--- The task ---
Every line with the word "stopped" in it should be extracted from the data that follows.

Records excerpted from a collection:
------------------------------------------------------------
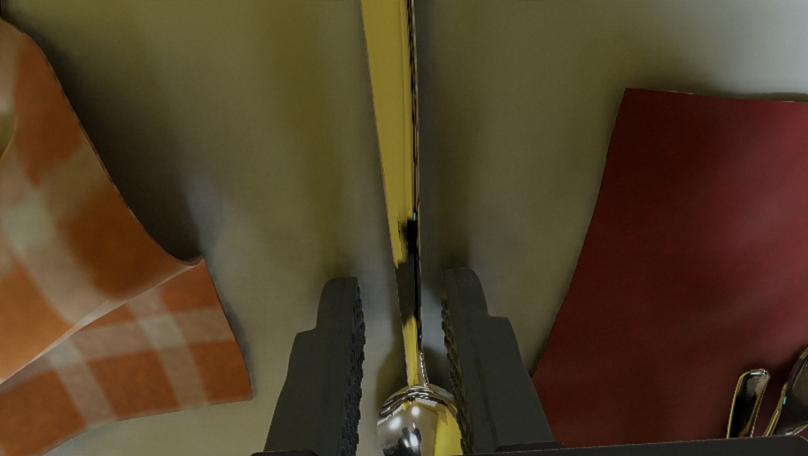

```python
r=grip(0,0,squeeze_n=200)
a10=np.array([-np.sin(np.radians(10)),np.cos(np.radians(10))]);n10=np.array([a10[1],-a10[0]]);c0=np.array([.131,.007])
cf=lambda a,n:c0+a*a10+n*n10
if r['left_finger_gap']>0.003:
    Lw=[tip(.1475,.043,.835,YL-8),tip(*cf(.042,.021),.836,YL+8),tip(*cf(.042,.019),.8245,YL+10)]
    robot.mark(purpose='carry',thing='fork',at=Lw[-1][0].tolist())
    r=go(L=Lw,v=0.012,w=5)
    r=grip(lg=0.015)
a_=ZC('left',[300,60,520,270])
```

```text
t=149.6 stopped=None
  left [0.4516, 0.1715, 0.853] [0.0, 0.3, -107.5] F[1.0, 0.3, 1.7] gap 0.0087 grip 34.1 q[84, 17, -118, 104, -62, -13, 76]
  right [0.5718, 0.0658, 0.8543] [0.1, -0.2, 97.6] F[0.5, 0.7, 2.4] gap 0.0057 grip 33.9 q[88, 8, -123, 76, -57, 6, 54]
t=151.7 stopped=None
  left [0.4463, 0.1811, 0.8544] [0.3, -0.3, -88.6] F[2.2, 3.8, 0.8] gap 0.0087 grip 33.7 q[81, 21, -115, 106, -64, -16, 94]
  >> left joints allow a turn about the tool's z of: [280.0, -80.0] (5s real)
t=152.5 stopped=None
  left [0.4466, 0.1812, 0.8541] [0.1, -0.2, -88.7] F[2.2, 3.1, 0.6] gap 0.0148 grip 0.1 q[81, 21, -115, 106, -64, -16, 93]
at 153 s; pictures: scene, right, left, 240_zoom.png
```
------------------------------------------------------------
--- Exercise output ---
t=149.6 stopped=None
t=151.7 stopped=None
t=152.5 stopped=None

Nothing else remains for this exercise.